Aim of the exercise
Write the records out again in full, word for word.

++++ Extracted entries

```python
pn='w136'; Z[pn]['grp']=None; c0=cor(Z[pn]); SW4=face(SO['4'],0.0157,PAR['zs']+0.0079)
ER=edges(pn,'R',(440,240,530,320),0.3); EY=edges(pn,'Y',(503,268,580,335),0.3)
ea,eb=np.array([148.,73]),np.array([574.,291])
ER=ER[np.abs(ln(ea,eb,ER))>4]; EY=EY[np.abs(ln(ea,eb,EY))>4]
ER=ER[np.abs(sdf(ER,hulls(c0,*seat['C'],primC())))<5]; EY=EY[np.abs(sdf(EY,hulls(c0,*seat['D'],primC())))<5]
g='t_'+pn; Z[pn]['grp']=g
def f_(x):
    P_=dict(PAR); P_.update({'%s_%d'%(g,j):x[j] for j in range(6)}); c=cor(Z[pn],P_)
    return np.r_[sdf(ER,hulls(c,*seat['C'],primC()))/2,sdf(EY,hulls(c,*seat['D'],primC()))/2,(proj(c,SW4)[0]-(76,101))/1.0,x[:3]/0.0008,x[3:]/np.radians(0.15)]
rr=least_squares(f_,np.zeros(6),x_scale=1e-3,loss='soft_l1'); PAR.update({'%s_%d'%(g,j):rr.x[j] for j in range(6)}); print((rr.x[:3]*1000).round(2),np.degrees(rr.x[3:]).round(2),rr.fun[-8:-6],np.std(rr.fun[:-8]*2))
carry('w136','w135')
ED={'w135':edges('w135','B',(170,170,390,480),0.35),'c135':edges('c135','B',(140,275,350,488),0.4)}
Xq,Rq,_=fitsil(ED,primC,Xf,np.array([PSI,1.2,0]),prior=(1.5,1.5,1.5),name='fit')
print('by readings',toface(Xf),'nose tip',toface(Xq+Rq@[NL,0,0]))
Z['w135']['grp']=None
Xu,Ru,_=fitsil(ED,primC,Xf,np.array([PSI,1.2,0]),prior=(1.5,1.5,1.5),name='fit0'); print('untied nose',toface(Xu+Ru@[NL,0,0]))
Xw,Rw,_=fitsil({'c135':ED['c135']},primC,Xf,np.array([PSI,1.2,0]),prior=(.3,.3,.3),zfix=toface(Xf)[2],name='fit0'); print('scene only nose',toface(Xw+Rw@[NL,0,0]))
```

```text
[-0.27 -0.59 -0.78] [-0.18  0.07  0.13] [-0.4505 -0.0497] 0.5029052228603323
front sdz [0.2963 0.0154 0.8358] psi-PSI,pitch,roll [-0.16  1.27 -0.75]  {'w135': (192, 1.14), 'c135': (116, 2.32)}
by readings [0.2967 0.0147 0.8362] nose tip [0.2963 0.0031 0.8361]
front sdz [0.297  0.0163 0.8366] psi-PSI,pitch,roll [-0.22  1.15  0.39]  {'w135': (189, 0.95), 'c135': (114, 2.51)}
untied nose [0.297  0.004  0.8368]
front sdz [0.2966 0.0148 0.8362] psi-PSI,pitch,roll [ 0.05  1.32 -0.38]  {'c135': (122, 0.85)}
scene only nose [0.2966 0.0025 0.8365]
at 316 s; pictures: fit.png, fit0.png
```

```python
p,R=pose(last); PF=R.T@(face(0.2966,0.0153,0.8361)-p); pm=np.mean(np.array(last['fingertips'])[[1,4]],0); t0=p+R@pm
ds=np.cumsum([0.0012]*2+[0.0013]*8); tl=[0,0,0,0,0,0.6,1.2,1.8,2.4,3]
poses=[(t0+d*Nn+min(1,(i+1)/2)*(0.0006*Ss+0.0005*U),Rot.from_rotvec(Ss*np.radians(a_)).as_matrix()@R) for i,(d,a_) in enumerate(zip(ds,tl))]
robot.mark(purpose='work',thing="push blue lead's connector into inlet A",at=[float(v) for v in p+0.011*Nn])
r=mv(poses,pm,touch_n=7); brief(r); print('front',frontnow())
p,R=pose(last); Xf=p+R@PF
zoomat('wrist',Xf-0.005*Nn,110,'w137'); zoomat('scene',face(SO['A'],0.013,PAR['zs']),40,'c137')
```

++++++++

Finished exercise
```python
pn='w136'; Z[pn]['grp']=None; c0=cor(Z[pn]); SW4=face(SO['4'],0.0157,PAR['zs']+0.0079)
ER=edges(pn,'R',(440,240,530,320),0.3); EY=edges(pn,'Y',(503,268,580,335),0.3)
ea,eb=np.array([148.,73]),np.array([574.,291])
ER=ER[np.abs(ln(ea,eb,ER))>4]; EY=EY[np.abs(ln(ea,eb,EY))>4]
ER=ER[np.abs(sdf(ER,hulls(c0,*seat['C'],primC())))<5]; EY=EY[np.abs(sdf(EY,hulls(c0,*seat['D'],primC())))<5]
g='t_'+pn; Z[pn]['grp']=g
def f_(x):
    P_=dict(PAR); P_.update({'%s_%d'%(g,j):x[j] for j in range(6)}); c=cor(Z[pn],P_)
    return np.r_[sdf(ER,hulls(c,*seat['C'],primC()))/2,sdf(EY,hulls(c,*seat['D'],primC()))/2,(proj(c,SW4)[0]-(76,101))/1.0,x[:3]/0.0008,x[3:]/np.radians(0.15)]
rr=least_squares(f_,np.zeros(6),x_scale=1e-3,loss='soft_l1'); PAR.update({'%s_%d'%(g,j):rr.x[j] for j in range(6)}); print((rr.x[:3]*1000).round(2),np.degrees(rr.x[3:]).round(2),rr.fun[-8:-6],np.std(rr.fun[:-8]*2))
carry('w136','w135')
ED={'w135':edges('w135','B',(170,170,390,480),0.35),'c135':edges('c135','B',(140,275,350,488),0.4)}
Xq,Rq,_=fitsil(ED,primC,Xf,np.array([PSI,1.2,0]),prior=(1.5,1.5,1.5),name='fit')
print('by readings',toface(Xf),'nose tip',toface(Xq+Rq@[NL,0,0]))
Z['w135']['grp']=None
Xu,Ru,_=fitsil(ED,primC,Xf,np.array([PSI,1.2,0]),prior=(1.5,1.5,1.5),name='fit0'); print('untied nose',toface(Xu+Ru@[NL,0,0]))
Xw,Rw,_=fitsil({'c135':ED['c135']},primC,Xf,np.array([PSI,1.2,0]),prior=(.3,.3,.3),zfix=toface(Xf)[2],name='fit0'); print('scene only nose',toface(Xw+Rw@[NL,0,0]))
```

```text
[-0.27 -0.59 -0.78] [-0.18  0.07  0.13] [-0.4505 -0.0497] 0.5029052228603323
front sdz [0.2963 0.0154 0.8358] psi-PSI,pitch,roll [-0.16  1.27 -0.75]  {'w135': (192, 1.14), 'c135': (116, 2.32)}
by readings [0.2967 0.0147 0.8362] nose tip [0.2963 0.0031 0.8361]
front sdz [0.297  0.0163 0.8366] psi-PSI,pitch,roll [-0.22  1.15  0.39]  {'w135': (189, 0.95), 'c135': (114, 2.51)}
untied nose [0.297  0.004  0.8368]
front sdz [0.2966 0.0148 0.8362] psi-PSI,pitch,roll [ 0.05  1.32 -0.38]  {'c135': (122, 0.85)}
scene only nose [0.2966 0.0025 0.8365]
at 316 s; pictures: fit.png, fit0.png
```

```python
p,R=pose(last); PF=R.T@(face(0.2966,0.0153,0.8361)-p); pm=np.mean(np.array(last['fingertips'])[[1,4]],0); t0=p+R@pm
ds=np.cumsum([0.0012]*2+[0.0013]*8); tl=[0,0,0,0,0,0.6,1.2,1.8,2.4,3]
poses=[(t0+d*Nn+min(1,(i+1)/2)*(0.0006*Ss+0.0005*U),Rot.from_rotvec(Ss*np.radians(a_)).as_matrix()@R) for i,(d,a_) in enumerate(zip(ds,tl))]
robot.mark(purpose='work',thing="push blue lead's connector into inlet A",at=[float(v) for v in p+0.011*Nn])
r=mv(poses,pm,touch_n=7); brief(r); print('front',frontnow())
p,R=pose(last); Xf=p+R@PF
zoomat('wrist',Xf-0.005*Nn,110,'w137'); zoomat('scene',face(SO['A'],0.013,PAR['zs']),40,'c137')
```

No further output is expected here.